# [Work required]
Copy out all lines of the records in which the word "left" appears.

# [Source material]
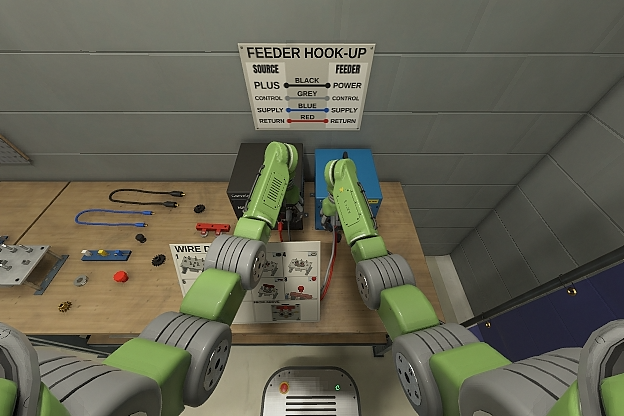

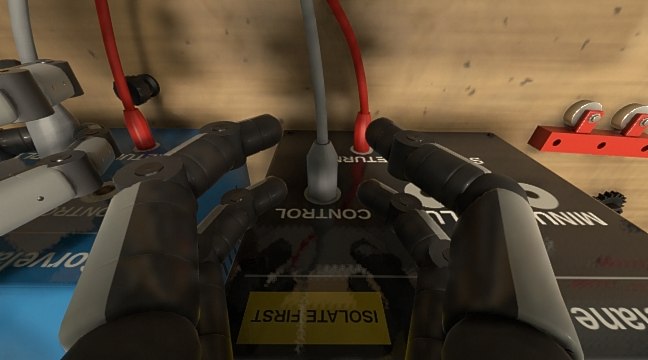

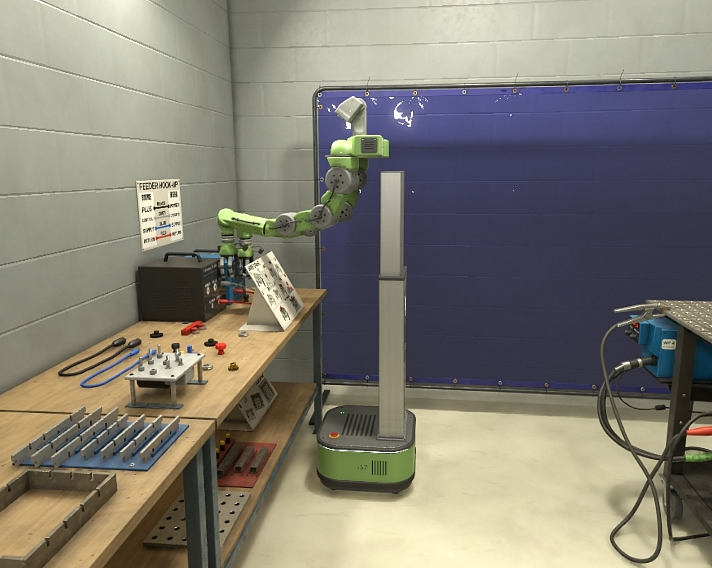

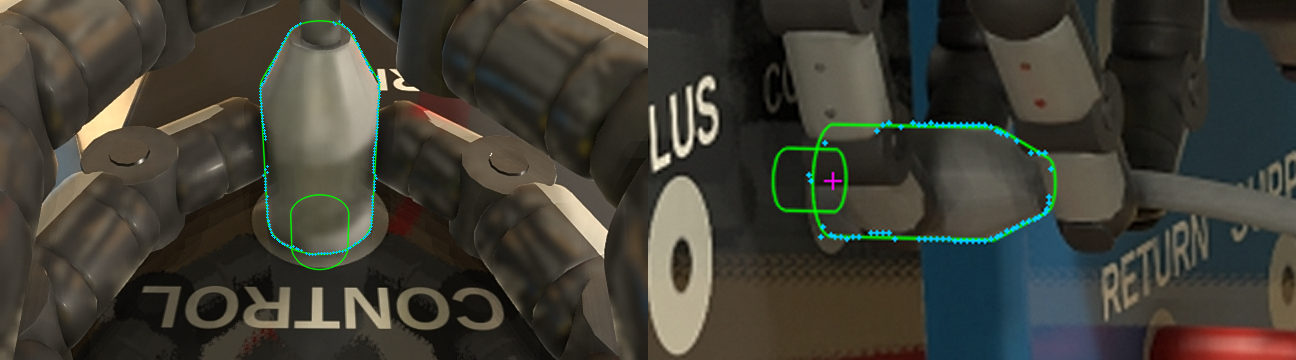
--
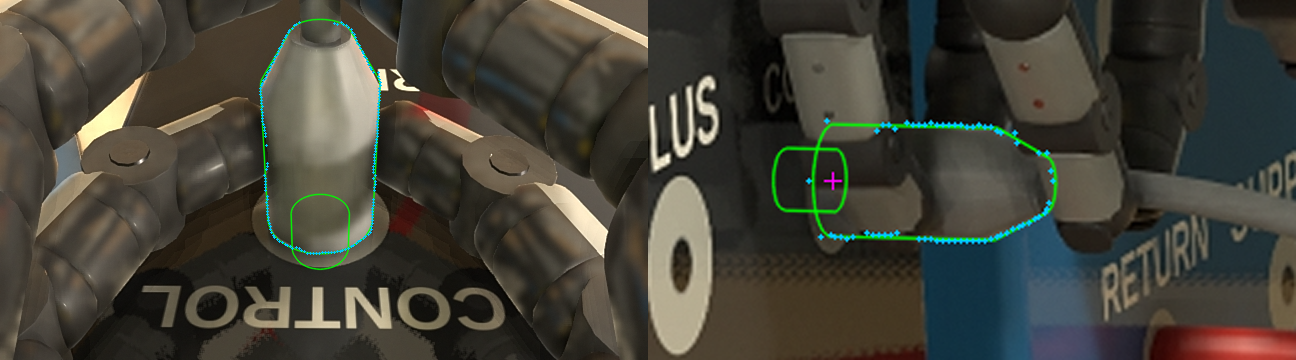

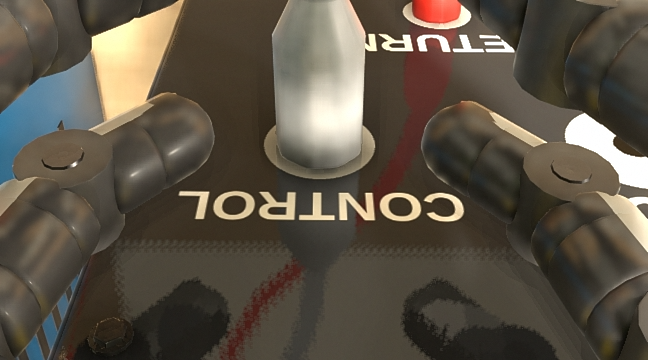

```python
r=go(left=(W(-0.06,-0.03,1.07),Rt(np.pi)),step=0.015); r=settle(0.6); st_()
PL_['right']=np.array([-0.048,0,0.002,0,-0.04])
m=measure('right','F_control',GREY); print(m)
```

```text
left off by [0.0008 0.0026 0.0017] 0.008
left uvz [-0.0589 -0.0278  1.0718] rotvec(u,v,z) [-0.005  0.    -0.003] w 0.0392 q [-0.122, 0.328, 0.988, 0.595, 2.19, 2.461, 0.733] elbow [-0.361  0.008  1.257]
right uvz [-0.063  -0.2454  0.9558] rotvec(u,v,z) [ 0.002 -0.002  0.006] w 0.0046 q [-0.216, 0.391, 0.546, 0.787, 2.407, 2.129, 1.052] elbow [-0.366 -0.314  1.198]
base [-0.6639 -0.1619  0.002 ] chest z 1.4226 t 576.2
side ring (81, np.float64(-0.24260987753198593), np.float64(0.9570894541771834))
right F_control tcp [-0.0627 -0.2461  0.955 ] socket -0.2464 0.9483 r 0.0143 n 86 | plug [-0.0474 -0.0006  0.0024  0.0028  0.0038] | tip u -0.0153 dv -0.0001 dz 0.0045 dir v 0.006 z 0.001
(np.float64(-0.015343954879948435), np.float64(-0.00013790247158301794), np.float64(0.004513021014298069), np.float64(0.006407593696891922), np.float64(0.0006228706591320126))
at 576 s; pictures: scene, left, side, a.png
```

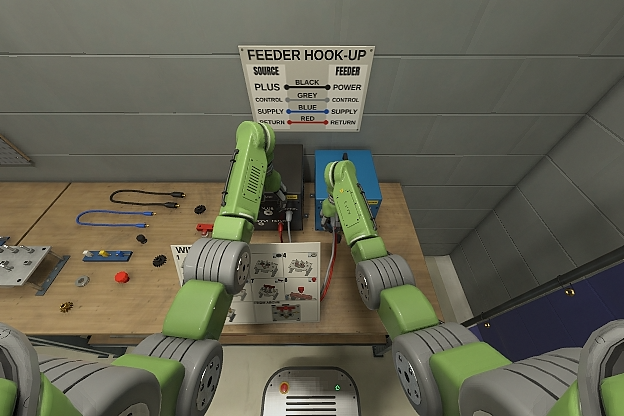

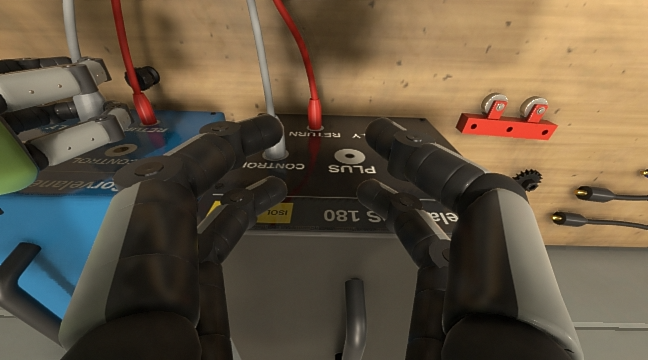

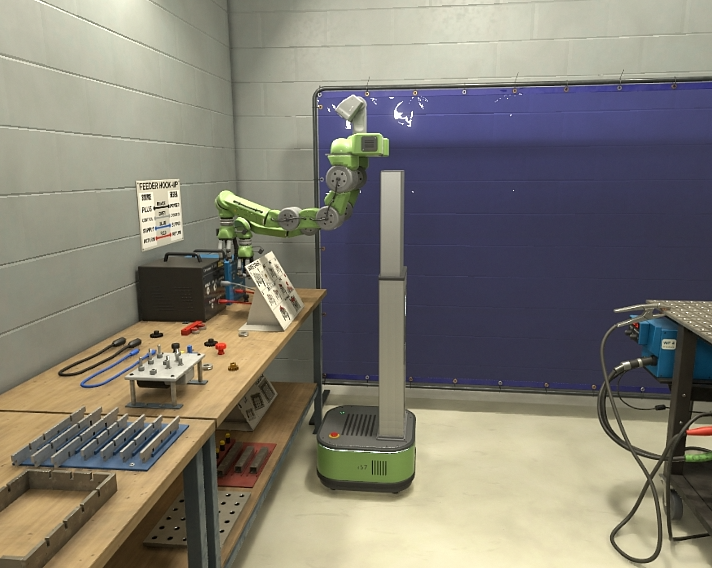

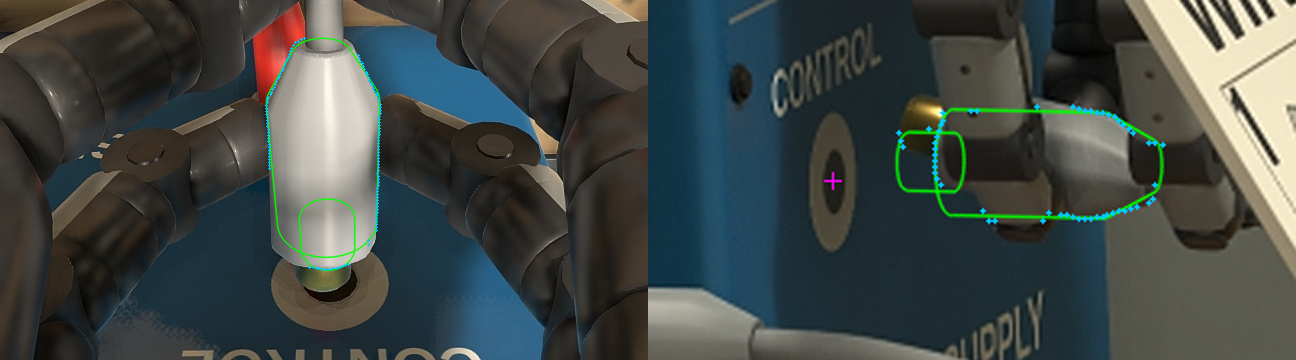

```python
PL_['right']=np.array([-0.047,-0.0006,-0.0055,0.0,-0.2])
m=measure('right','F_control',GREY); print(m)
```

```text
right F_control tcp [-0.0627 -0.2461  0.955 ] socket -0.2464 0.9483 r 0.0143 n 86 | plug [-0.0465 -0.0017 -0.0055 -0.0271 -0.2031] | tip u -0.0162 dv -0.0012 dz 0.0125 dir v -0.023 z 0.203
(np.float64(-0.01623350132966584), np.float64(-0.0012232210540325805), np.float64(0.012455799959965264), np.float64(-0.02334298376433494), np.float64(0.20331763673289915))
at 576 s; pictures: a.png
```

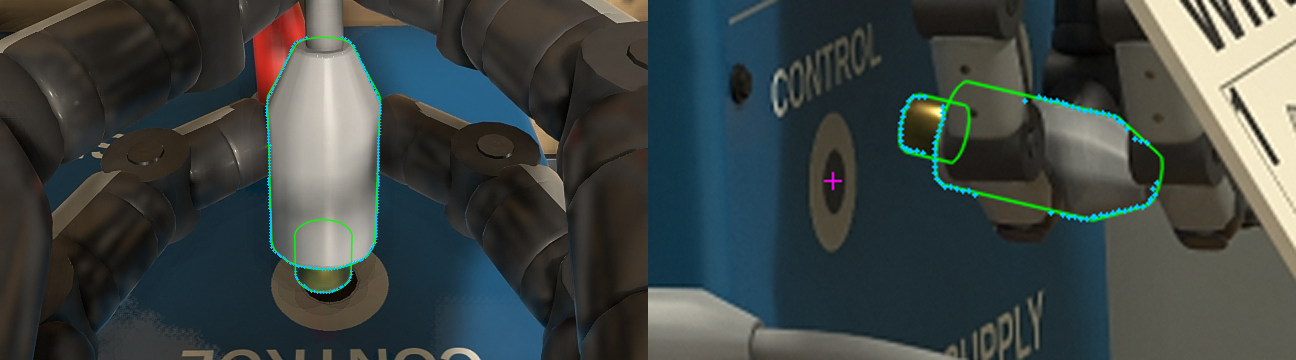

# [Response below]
r=go(left=(W(-0.06,-0.03,1.07),Rt(np.pi)),step=0.015); r=settle(0.6); st_()
left off by [0.0008 0.0026 0.0017] 0.008
left uvz [-0.0589 -0.0278  1.0718] rotvec(u,v,z) [-0.005  0.    -0.003] w 0.0392 q [-0.122, 0.328, 0.988, 0.595, 2.19, 2.461, 0.733] elbow [-0.361  0.008  1.257]
at 576 s; pictures: scene, left, side, a.png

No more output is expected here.